Summary of Main Findings of The China Study:

  • Cancer rates were very different from one part of the country to another, sometimes up to a 12-fold difference, which is much higher than you see in Western countries (usually only a 1:2 fold difference at most). This also suggests that disease risk is more likely due to environmental factors (diet, or otherwise) versus genetics.
  • Higher fat and animal protein (e.g., meat, dairy, eggs) was linked to higher cancer rates across a range of cancers.
  • Higher fiber diets were linked to lower rates of cancers such as colon cancer.

Summarizing all the research beyond these two sets of studies is beyond the scope of this post, but there is more data supporting this link that I ever realized and the effects are not small. I was aware that fruits and vegetables and a “generally healthy diet” were associated with lower cancer risks, but I had no idea animal protein could explain so much of the relationship.

When I started this blog and I told you in my About Me section that I am not one to endorse any one specific eating pattern. I sometimes eat vegan, sometimes vegetarian, and I sometimes eat hot dogs, Italian sandwiches, and dairy. My goal is never to tell you what is right for you, but instead to just bring you the evidence and let you choose for yourself.

We have learned recently that several of my loved ones have very strong genetic risks for cancer, so this information seemed even more relevant. Although cancer is terrifying, I found this information empowering, as so much of the data suggests that we have a lot of control over our cancer risk via our diet. Our genes are not our destiny.

As of now, I don’t think I will ever be fully vegan but did this information make me seriously reconsider my animal protein intake and how we eat as a family?

Most certainly yes.

I would love to hear your reactions to this.

Was this information new to you? What do you think about it? Does it make you reconsider your choices?

References

Campbell, T. & Campbell, T. C. (2006).
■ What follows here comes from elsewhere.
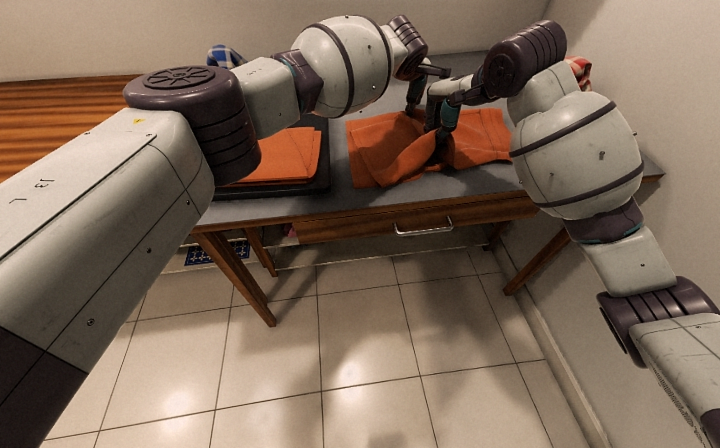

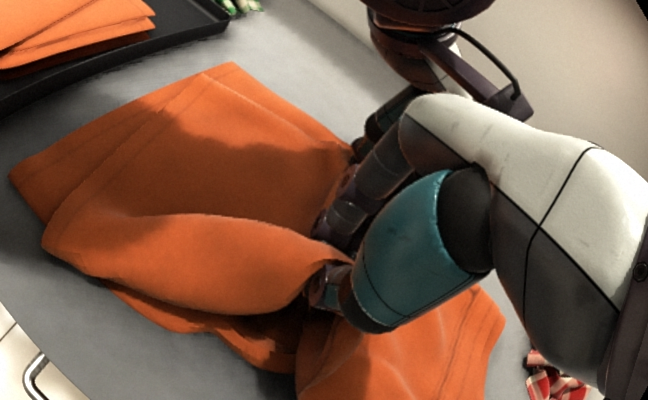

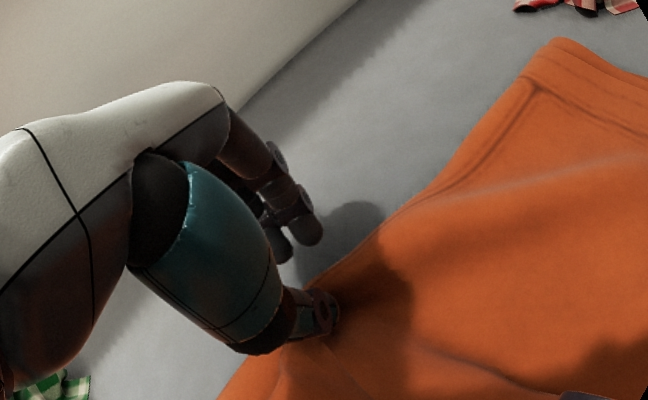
The China Study: The Most Comprehensive Study of Nutrition Ever Conducted and the Startling Implications for Diet, Weight Loss, and Long-term Health.

Christakis, N. A. & Fowler, J. H. (2007). The spread of obesity in a large social network over 32 years. New England Journal of Medicine, 357, 370-379.

Dunaif, G. E. & Campbell, T. C. (1987). Dietary protein level and aflatoxin B1-induced preneoplastic hepatic lesions in the rat. The Journal of Nutrition, Volume 117, Issue 7, 1298–1302.

Madhavan, T. V. & Gopalan, C. (1968). The effect of dietary protein on carcinogenesis of aflatoxin. Archives of Pathology & Laboratory Medicine, 85, 133-137.

Youngman, L.D., & Campbell, T. C. (1992). Inhibition of aflatoxin B1-induced gamma-glutamyl transpeptidase positive (GGT+) hepatic preneoplastic foci and tumors by low protein diets: evidence that altered GGT+ foci indicate neoplastic potential. Carcinogenesis, 13: 1607–1613.

Youngman, L. D., & Campbell, T. C. (1991). High protein intake promotes the growth of preneoplastic foci in Fischer #344 rats: evidence that early remodeled foci retain the potential for future growth. The Journal of Nutrition, 121.